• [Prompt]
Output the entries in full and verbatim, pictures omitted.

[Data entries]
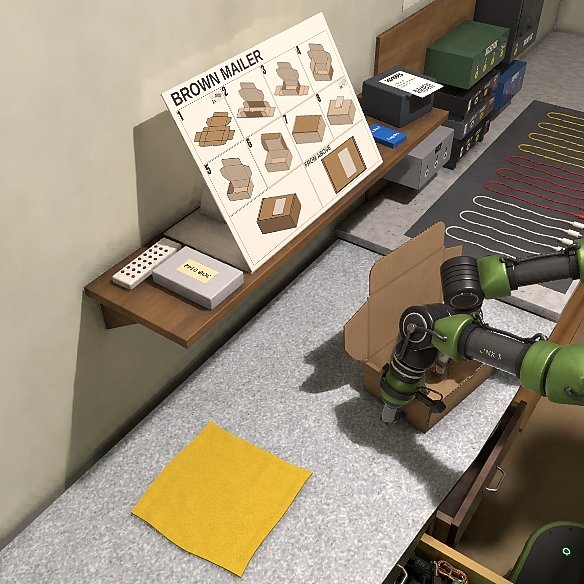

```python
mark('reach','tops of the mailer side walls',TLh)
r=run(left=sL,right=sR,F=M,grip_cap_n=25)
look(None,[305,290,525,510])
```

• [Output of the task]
```python
mark('reach','tops of the mailer side walls',TLh)
r=run(left=sL,right=sR,F=M,grip_cap_n=25)
look(None,[305,290,525,510])
```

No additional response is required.